Researchers from University of California - San Francisco found that the spread of breast cancer to distant organs within the body appears in many cases to involve the loss of a key protein.
The protein, known as GATA3 normally acts downstream in biochemical pathways to prevent metastasis, the distant spread of cancer.
The discovery points to a biochemical control point that simultaneously holds in check several key events required for tumour cells to successfully spread.
"When GATA3 is present, it turns off many genes that are active in metastasis. We now have identified the molecular mechanisms involved," said lead researcher Zena Werb.
The key finding of the new study is that GATA3 acts downstream biochemically to activate a molecule – obscure until now - called microRNA29b.
MicroRNA29b in turn stops protein production from other genes that play vital roles in metastasis.
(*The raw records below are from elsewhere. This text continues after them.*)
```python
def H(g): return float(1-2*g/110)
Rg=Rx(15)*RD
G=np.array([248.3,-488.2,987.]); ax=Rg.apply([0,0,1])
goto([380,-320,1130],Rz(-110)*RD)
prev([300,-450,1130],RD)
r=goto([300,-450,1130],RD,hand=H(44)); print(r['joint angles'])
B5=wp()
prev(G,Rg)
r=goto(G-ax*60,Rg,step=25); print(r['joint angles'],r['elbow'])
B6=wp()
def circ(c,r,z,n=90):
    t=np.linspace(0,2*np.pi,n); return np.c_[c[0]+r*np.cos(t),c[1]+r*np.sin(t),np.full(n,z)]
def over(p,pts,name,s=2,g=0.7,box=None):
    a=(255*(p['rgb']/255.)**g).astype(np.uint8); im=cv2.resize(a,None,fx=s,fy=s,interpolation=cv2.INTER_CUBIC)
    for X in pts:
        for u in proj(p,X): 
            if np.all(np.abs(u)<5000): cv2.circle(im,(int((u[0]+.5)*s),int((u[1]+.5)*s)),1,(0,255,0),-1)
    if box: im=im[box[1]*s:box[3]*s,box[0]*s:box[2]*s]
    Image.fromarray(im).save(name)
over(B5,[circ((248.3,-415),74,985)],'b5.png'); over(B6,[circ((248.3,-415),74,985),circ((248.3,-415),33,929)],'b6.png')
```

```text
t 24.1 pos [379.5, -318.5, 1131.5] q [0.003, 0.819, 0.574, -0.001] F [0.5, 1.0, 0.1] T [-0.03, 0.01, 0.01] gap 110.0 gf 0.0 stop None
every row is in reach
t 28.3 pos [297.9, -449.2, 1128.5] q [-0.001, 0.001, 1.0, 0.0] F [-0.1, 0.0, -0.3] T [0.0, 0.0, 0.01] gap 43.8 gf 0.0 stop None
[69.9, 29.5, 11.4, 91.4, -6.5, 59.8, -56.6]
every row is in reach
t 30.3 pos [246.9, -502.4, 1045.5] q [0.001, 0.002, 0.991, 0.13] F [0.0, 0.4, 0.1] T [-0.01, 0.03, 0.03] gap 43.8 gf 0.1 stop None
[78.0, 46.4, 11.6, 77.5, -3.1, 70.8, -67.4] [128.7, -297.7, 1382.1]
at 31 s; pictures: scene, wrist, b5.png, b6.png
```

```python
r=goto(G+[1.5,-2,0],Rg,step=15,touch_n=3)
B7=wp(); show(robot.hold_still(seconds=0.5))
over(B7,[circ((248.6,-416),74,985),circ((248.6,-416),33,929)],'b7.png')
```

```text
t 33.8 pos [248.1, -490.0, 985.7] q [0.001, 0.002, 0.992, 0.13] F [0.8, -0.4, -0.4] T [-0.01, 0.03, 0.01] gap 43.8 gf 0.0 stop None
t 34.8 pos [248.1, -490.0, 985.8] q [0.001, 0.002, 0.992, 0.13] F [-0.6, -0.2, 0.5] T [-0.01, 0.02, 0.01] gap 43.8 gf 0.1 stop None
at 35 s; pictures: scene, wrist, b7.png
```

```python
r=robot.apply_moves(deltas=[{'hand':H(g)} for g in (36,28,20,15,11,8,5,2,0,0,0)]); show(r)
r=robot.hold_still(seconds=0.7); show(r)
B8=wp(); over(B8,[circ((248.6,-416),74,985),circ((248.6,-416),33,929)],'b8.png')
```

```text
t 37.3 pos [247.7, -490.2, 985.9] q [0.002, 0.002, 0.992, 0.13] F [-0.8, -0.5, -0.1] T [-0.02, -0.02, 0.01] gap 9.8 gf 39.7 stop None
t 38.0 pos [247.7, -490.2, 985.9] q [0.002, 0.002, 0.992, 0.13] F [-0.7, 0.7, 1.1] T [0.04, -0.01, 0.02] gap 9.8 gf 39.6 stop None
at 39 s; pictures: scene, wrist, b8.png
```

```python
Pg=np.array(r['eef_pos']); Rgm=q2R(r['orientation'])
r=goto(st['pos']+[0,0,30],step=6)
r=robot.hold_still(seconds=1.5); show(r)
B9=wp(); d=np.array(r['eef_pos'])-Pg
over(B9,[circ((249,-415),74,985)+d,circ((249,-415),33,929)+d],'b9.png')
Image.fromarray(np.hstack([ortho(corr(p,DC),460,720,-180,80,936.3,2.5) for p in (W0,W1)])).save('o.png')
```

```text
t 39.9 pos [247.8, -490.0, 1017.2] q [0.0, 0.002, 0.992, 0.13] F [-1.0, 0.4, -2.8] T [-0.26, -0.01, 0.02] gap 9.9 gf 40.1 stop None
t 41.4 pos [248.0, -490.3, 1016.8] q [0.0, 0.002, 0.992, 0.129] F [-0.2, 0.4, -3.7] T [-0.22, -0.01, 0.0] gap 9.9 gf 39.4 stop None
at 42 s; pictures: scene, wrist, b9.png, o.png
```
The absence or loss of GATA3 can free cancerous cells to break free from their defined roles and tethers within a tumour, to move away from the tumour mass, to induce cancer-promoting inflammation, and to stimulate the development of new blood vessels that can help spreading cancerous cells regrow as tumours in new locations.
"People knew that some of these genes were turned on in some cancers, but they did not know they were turned on because GATA3 and microRNA29b were turned off," Werb said.
"If you have 20 genes that are becoming less active all at once due to microRNA29b, it could have a profound effect," Werb said in a statement.
Working with mice, the researchers found that restoring microRNA29b to one of the most deadly types of breast cancer stopped metastasis.
But the researchers also found that if they knocked out the microRNA29b, tumours spread even in the presence of GATA3.
In the mouse models of breast cancer studied by Werb's team, GATA3 normally restrains cancerous cells from breaking away from the main tumour and migrating to other organs.
It might be possible, Werb said, to develop drugs that inhibit breast cancer metastasis by re-activating these controls in cancerous cells that have lost the normal protein.
"The targeting we would like to do is to give back microRNA29b specifically to breast tumour cells to prevent metastasis," Werb said.
The study was published in journal Nature Cell Biology.